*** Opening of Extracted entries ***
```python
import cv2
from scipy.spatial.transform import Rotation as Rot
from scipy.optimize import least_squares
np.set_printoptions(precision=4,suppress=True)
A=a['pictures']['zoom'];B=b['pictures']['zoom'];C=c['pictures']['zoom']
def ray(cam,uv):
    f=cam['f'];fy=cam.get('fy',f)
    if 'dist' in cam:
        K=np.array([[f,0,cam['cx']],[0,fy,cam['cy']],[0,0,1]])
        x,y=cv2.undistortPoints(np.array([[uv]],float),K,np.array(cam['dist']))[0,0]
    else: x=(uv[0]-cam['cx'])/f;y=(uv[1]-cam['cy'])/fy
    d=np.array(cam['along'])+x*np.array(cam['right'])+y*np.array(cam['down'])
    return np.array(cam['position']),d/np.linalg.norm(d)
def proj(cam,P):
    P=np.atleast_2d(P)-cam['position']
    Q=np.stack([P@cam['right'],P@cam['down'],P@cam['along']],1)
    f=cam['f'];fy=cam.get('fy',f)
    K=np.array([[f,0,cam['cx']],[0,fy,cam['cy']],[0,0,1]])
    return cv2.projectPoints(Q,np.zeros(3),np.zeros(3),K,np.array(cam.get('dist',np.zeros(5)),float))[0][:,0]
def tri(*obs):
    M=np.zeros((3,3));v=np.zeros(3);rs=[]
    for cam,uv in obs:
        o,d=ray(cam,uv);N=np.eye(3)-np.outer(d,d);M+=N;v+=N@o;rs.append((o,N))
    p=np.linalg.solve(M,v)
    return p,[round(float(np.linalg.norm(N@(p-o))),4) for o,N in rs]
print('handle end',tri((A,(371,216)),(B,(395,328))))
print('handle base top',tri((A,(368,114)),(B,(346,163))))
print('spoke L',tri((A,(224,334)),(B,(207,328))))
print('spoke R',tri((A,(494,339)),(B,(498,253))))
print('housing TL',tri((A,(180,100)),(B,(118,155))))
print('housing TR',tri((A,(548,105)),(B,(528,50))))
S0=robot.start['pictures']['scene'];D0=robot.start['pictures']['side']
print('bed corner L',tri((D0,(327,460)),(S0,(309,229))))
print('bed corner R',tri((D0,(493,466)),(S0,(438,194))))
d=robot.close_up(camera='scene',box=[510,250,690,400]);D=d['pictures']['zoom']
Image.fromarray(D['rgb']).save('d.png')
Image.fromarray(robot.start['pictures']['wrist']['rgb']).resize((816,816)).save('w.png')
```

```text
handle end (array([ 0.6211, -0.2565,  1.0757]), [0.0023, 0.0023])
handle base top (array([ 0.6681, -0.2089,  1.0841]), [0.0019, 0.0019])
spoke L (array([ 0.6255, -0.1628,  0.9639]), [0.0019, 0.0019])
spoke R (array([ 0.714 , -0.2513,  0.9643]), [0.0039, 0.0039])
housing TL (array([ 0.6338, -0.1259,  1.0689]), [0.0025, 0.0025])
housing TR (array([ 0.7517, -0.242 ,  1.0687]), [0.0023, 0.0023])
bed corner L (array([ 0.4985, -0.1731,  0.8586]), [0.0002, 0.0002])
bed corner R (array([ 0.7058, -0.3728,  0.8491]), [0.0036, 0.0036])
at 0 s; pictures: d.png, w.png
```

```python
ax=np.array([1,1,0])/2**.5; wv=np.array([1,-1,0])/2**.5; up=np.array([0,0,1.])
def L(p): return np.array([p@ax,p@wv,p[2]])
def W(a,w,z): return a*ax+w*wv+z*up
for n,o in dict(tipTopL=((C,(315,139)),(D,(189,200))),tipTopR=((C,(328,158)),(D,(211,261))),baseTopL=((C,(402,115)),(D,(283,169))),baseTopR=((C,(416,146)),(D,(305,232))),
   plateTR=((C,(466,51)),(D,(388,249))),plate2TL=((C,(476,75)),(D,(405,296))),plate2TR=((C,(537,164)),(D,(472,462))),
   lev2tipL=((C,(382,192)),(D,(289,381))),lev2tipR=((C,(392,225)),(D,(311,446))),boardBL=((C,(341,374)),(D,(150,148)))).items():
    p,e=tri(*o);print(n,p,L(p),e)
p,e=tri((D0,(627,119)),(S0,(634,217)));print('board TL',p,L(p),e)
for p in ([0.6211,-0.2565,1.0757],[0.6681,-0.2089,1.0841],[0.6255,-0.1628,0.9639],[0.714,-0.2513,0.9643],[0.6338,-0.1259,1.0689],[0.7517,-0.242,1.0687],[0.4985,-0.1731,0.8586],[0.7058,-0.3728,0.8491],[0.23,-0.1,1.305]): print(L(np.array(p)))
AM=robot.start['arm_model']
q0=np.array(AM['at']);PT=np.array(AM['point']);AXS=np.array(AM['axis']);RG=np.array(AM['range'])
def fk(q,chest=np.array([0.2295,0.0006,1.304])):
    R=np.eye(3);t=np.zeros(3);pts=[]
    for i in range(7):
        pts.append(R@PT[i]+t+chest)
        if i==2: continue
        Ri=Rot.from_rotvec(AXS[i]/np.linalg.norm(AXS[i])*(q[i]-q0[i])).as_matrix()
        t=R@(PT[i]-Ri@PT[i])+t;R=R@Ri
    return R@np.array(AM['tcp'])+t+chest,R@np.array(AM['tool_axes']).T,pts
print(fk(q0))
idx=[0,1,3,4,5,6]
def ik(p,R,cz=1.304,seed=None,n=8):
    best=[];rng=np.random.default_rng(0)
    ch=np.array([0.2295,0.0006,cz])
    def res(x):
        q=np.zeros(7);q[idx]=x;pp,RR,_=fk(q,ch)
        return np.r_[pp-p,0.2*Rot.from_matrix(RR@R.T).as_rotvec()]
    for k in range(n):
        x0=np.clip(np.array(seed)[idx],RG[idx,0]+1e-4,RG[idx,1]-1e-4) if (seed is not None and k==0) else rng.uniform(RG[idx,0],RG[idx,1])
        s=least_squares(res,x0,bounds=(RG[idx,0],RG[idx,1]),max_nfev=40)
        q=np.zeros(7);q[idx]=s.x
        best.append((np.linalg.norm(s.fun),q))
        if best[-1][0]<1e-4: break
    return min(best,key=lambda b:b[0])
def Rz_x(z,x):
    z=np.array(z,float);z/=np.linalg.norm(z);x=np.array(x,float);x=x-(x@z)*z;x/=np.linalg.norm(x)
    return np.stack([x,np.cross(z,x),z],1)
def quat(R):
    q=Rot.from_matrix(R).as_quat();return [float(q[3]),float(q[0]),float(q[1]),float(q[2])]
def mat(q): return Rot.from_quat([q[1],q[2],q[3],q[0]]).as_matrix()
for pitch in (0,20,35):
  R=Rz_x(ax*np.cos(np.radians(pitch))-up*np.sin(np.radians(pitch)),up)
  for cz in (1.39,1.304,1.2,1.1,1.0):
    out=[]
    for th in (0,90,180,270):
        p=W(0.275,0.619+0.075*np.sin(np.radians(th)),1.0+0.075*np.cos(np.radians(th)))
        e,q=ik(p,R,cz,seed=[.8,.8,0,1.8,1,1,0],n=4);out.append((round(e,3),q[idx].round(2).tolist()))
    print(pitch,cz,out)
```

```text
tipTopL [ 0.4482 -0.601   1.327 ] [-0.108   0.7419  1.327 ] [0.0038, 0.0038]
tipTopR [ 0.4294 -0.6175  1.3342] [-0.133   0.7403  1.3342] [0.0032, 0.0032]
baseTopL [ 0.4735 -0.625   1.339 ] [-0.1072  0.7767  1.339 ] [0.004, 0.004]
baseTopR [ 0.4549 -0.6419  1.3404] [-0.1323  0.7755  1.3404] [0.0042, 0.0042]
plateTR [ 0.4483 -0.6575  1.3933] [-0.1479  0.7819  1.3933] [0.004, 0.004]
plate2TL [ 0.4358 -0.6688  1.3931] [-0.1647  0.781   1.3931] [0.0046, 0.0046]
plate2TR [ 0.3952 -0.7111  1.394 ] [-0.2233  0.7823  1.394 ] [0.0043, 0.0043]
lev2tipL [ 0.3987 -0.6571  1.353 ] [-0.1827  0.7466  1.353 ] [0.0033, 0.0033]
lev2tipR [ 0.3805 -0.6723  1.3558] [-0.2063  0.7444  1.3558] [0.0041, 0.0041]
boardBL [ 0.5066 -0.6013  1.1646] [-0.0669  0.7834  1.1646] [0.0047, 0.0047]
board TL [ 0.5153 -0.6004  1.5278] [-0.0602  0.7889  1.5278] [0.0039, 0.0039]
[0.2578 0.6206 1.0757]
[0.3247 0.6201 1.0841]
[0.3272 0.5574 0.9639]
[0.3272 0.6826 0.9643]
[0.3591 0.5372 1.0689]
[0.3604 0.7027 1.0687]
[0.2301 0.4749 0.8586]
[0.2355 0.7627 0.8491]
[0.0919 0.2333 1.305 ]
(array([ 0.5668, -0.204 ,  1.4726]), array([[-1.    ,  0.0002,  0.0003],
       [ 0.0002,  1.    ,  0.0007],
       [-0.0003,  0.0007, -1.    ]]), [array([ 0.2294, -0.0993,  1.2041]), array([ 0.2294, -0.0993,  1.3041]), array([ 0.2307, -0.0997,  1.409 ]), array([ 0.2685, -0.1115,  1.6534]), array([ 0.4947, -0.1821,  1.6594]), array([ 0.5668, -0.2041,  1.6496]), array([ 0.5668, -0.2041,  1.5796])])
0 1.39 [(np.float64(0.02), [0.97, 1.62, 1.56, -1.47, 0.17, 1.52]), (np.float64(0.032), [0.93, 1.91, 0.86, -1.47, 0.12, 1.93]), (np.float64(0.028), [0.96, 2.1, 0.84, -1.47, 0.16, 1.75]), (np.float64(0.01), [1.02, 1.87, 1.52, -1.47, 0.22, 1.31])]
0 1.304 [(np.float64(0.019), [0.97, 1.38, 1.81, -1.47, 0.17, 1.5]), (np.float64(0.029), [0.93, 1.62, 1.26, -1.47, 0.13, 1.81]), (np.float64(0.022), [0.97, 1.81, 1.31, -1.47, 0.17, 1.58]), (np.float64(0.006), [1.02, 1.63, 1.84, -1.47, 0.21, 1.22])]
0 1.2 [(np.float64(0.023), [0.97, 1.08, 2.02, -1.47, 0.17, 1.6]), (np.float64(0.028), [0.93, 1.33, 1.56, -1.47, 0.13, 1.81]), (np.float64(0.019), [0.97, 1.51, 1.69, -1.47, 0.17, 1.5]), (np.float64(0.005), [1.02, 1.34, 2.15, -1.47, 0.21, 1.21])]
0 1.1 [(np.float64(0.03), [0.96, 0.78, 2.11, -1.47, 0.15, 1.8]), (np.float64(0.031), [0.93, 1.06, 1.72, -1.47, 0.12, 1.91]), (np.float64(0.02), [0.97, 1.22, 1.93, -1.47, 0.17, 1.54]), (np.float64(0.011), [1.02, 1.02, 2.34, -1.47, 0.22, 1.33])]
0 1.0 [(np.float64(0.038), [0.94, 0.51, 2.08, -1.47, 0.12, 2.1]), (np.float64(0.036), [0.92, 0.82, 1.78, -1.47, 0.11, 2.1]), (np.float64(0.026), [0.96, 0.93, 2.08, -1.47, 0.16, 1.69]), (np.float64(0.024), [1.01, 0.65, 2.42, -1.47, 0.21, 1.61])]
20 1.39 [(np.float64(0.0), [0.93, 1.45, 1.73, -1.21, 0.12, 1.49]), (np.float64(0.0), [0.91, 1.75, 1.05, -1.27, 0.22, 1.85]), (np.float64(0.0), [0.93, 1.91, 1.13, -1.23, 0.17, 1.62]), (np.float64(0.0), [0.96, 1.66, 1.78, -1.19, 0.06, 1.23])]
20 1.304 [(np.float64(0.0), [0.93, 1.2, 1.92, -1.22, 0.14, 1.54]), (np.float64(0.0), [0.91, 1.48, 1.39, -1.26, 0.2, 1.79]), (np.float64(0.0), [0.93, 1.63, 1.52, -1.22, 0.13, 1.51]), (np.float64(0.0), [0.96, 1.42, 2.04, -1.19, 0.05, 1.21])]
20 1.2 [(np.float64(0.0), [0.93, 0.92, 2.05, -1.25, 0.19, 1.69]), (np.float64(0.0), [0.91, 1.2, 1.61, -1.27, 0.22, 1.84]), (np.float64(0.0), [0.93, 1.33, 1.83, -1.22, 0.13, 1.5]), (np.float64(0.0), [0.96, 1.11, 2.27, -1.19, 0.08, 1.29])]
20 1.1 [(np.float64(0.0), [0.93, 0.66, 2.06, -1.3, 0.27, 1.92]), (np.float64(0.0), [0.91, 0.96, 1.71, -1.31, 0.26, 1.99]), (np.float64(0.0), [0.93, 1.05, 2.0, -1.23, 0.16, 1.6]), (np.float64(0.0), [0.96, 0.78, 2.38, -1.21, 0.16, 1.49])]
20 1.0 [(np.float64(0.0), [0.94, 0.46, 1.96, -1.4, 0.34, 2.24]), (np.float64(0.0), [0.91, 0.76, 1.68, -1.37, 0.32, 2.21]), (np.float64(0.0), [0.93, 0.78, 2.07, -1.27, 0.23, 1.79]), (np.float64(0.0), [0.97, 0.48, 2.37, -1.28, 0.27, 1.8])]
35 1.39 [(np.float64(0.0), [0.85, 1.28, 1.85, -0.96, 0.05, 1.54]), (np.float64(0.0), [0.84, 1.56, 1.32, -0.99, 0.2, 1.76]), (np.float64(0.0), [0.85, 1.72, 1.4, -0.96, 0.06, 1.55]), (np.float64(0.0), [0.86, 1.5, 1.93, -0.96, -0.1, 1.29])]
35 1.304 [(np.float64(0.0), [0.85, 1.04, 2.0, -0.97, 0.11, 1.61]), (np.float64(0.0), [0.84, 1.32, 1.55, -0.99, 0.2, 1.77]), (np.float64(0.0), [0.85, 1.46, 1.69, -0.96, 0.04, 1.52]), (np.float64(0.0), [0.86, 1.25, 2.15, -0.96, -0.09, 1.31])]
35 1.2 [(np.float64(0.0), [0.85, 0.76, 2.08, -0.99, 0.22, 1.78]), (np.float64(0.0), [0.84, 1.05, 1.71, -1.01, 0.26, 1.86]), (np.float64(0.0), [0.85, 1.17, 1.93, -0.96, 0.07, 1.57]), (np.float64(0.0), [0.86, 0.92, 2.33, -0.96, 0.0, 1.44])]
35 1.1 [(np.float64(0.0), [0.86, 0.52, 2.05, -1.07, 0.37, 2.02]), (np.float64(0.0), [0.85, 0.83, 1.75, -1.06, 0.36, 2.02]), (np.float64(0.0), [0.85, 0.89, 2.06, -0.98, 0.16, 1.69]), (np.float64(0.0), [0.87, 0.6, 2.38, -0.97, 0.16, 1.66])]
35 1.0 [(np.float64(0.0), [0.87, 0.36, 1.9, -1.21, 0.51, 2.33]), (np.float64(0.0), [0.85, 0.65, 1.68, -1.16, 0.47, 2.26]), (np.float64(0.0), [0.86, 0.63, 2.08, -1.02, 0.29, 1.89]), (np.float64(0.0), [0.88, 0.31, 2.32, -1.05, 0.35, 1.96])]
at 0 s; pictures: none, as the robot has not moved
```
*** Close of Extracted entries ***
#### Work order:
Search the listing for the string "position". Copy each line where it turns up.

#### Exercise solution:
    return np.array(cam['position']),d/np.linalg.norm(d)
    P=np.atleast_2d(P)-cam['position']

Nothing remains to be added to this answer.